Janda Cerai Mati

Via Vandella
Chapter #22

Bab 22. Rencana yang Gagal

Malam ini Juan tidak bisa tidur, teman yang lain juga masih ngobrol santai. Bukan Juan tidak mau berbaur, hanya saja mereka sering memakai bahasa daerah Batak. 

Juan yang tidak paham hanya bisa terdiam sambil senyum. Tapi saat bicara dengan Juan mereka memakai bahasa Indonesia.

"Gimana cara menghubungi ayah ya?" Juan duduk termenung di atas tikar. Tangan pemuda itu sibuk memutar ponsel beberapa kali.

Pemuda itu sudah tahu kalau untuk mendapatkan signal, harus naik ke sebuah bukit yang berada di blok lain, atau bisa juga saat ke pabrik nanti.

"Pabrik dan bukit sama jauhnya, ya ampun aku terjebak di tengah hutan," kesal Juan menahan air mata.

Sudah dua hari pemuda itu belum mengirim kabar lagi pada ayahnya. Juan merasa gelisah, setidaknya Mustofa harus tahu kalau dirinya sudah dapat pekerjaan dan berada di kawasan tidak ada signal.

"Pasti ayah mikirin aku! Kalau ayah sampai sakit gimana?" Juan menyanggah kepala dengan tangannya.

Ikatan batin ayah dan anak itu memang sangat kuat dari dulu. Beberapa kali Juan membuka ponsel masih terlihat tanda silang di bagian signalnya.

"Ngopi dulu, Wan," ajak pemuda yang seumuran dengan Juan.

"Eh, iya!" Juan membalas dengan senyum ramah.

Demi menghargai ajakan teman, Juan pun ikut duduk santai hingga larut malam.

Mess tempat tinggal Juan hanya dihuni oleh pria lajang saja.
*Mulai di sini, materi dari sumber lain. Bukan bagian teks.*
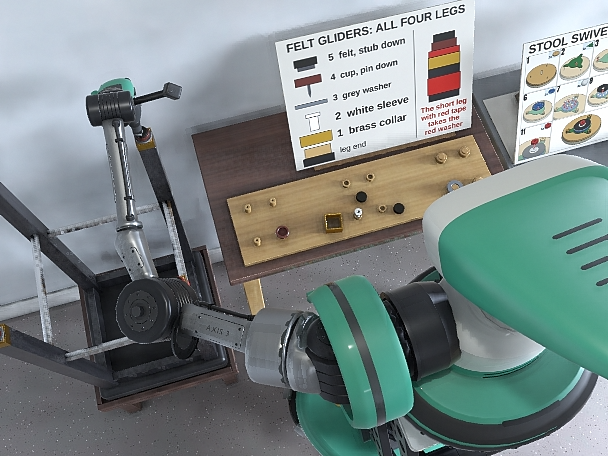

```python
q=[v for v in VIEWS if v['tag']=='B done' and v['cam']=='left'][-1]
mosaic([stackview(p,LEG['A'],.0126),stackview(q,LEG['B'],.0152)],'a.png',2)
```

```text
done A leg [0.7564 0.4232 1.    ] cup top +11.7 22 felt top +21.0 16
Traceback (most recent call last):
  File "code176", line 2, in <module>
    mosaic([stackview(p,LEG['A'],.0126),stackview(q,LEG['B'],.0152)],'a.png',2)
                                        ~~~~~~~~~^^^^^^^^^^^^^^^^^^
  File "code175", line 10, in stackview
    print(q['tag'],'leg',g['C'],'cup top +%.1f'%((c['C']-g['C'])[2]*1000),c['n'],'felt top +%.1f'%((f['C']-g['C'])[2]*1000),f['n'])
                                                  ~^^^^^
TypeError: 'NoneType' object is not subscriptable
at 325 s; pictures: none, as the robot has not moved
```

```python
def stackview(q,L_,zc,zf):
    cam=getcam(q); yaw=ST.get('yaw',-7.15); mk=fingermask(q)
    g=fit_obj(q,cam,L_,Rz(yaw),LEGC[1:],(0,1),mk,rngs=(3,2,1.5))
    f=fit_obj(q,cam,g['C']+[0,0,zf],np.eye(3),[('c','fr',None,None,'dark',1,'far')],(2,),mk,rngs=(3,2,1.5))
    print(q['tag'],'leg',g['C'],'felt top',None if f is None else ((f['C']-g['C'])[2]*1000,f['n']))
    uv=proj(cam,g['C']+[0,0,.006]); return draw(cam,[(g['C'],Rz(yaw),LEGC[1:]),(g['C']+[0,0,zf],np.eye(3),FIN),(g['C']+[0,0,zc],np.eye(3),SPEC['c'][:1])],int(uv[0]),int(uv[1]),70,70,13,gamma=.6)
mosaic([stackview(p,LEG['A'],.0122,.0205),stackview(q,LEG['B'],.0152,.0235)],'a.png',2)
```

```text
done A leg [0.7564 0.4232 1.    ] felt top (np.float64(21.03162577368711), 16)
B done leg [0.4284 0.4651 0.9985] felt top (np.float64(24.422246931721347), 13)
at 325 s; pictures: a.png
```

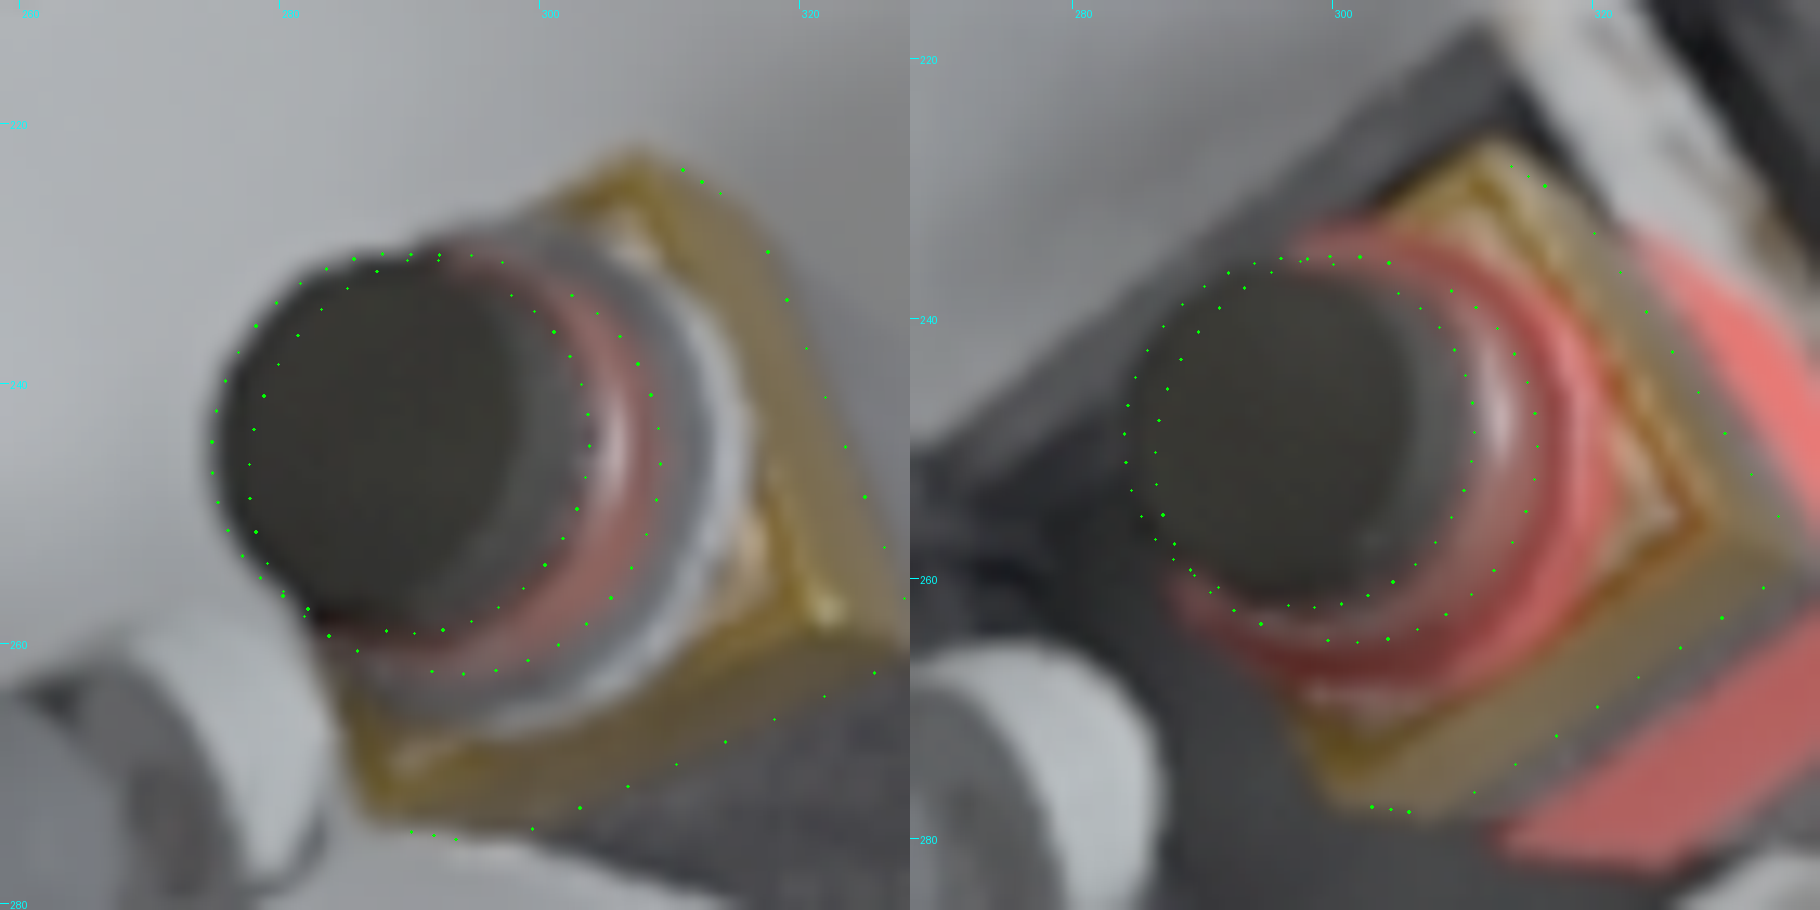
Sedangkan pekerja yang sudah punya istri disediakan tempat tinggal sendiri, namun masih berada di lokasi yang sama.

Waktu sudah menunjukkan pukul sebelas. "Tidur yuk, sebentar lagi lampu kita mati," ajak pemuda yang lainnya.

Mess ini memakai penerangan mesin genset, hanya menyala hingga pukul sebelas saja. Setelah itu mereka memakai lampu minyak sampai pagi.

Juan dan yang lainnya sudah merebahkan diri di tikar masing-masing. Tak lama mesin genset benar-benar sudah mati, ruangan gelap seketika berganti dengan cahaya kuning dari lampu minyak.

Juan terus saja merubah posisi tiap sebentar. Seperti apa pun posisi tidur dia tetap tidak bisa tenang. Juan mengahadap kiri lalu mengahadap kanan, begitu terus hingga beberapa kali.

"Kalau mau cari signal besok aja, aku temani ke bukit," tawar Feri yang kebetulan tidur di tikar samping Juan, seakan pemuda itu paham apa yang dirasakan Juan saat ini.

"Benaran?" Juan duduk saking senangnya.

Feri mengangguk. "Iya, aku juga akan menelepon seseorang besok."

Juan tersenyum lebar, sangat berharap pada Feri. Tidak lama setelahnya pemuda itu sudah berada di alam mimpi.

***

Pagi harinya Yunita membuka kios dengan semangat, ada beberapa orderan yang harus selesai sore ini.

"Loh, mana potongan kain yang lain?" Yunita mengacak-acak rak tempat kain yang sudah diberi pola diletakkan.